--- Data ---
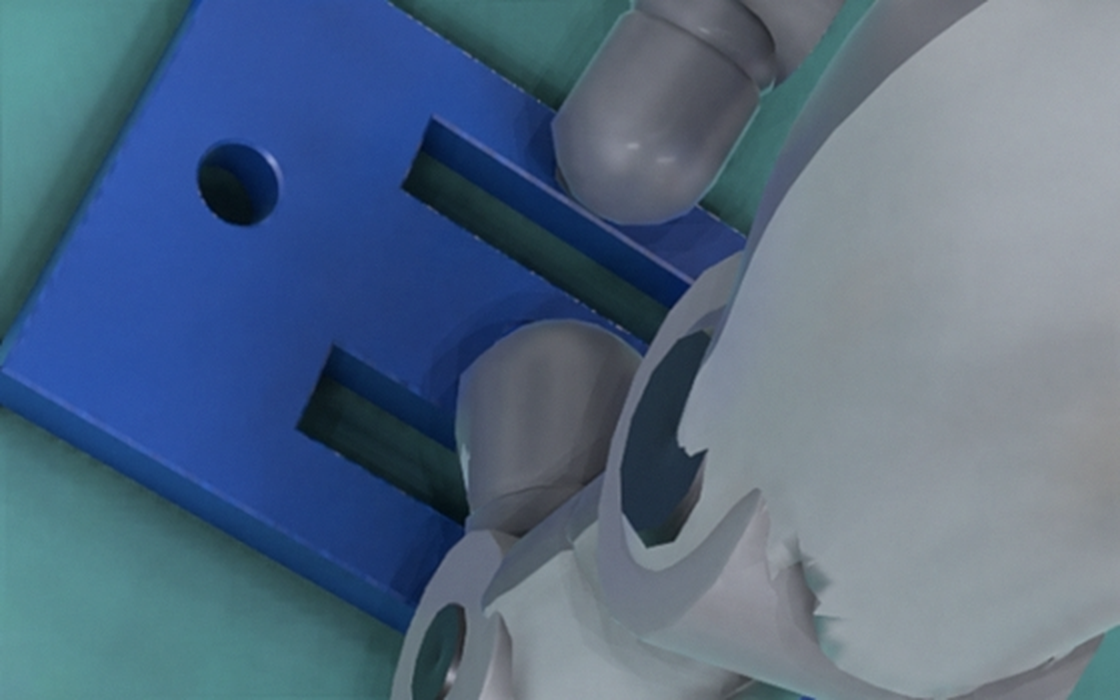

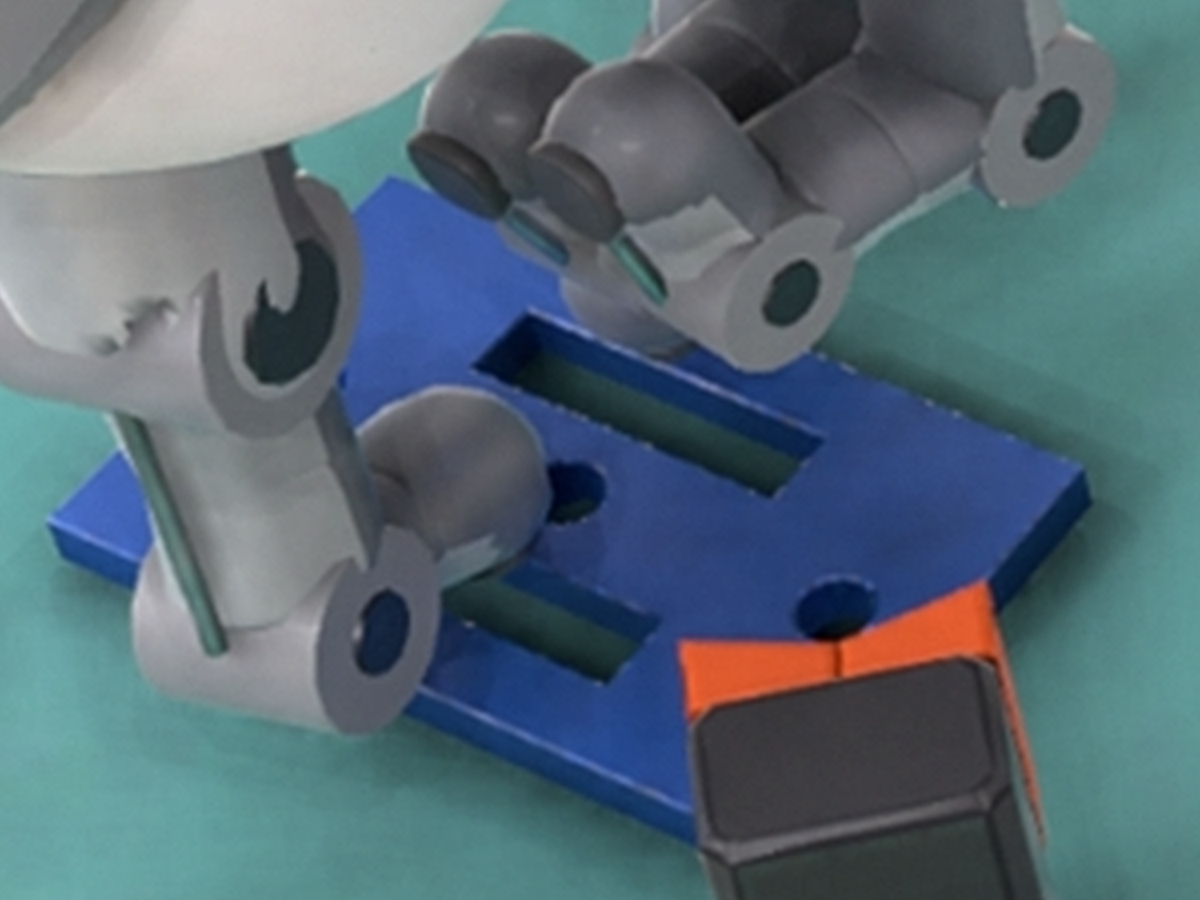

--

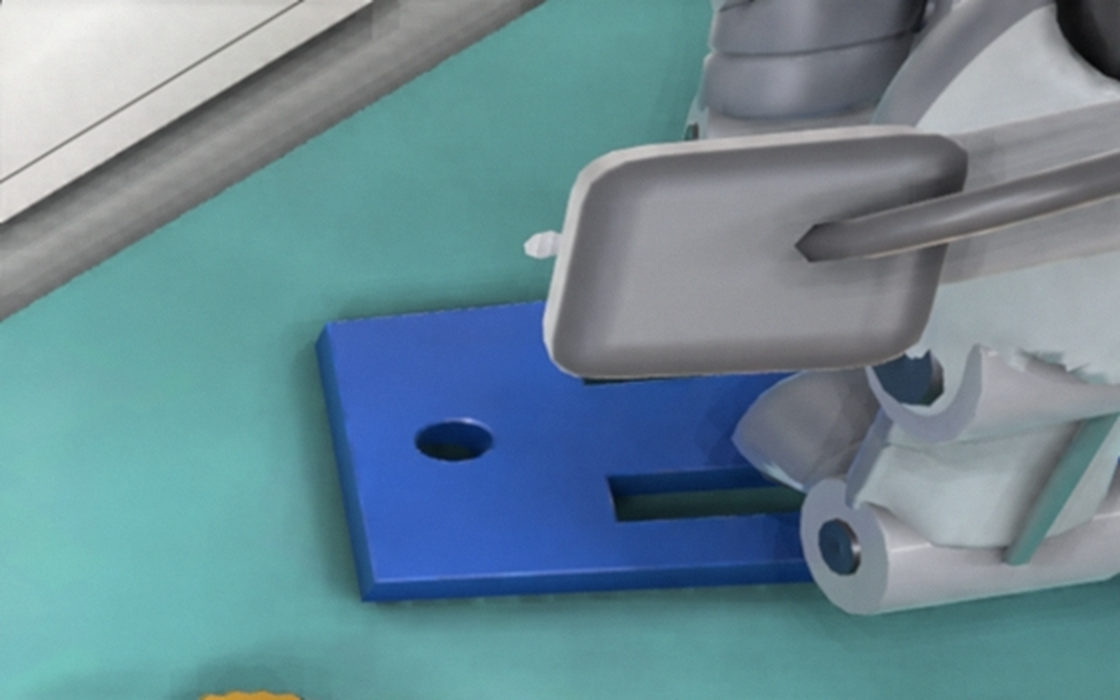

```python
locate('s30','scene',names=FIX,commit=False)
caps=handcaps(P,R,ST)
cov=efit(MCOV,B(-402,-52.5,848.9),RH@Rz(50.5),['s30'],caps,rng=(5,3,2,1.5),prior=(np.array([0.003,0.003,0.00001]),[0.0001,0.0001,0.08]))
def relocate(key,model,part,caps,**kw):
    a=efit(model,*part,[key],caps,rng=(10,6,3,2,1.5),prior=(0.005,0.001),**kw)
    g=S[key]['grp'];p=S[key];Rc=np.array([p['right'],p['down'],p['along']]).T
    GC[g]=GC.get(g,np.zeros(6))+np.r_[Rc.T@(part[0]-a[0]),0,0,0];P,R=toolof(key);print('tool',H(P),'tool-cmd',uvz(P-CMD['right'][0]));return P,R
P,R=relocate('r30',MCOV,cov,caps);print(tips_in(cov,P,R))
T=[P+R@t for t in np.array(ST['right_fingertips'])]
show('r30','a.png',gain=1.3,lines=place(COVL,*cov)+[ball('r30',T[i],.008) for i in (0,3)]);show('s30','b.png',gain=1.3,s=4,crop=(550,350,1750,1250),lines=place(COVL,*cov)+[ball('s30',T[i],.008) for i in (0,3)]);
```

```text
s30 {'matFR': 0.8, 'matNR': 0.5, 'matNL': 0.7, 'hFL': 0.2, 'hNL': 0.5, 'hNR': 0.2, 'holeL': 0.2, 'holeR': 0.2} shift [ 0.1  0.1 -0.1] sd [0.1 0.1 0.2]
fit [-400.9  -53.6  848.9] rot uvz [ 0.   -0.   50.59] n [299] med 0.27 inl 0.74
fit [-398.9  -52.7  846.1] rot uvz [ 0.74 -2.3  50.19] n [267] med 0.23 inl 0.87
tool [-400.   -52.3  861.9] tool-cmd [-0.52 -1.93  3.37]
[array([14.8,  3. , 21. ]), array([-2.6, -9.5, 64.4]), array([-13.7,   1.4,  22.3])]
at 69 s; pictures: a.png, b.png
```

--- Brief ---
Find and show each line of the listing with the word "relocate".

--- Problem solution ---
def relocate(key,model,part,caps,**kw):
P,R=relocate('r30',MCOV,cov,caps);print(tips_in(cov,P,R))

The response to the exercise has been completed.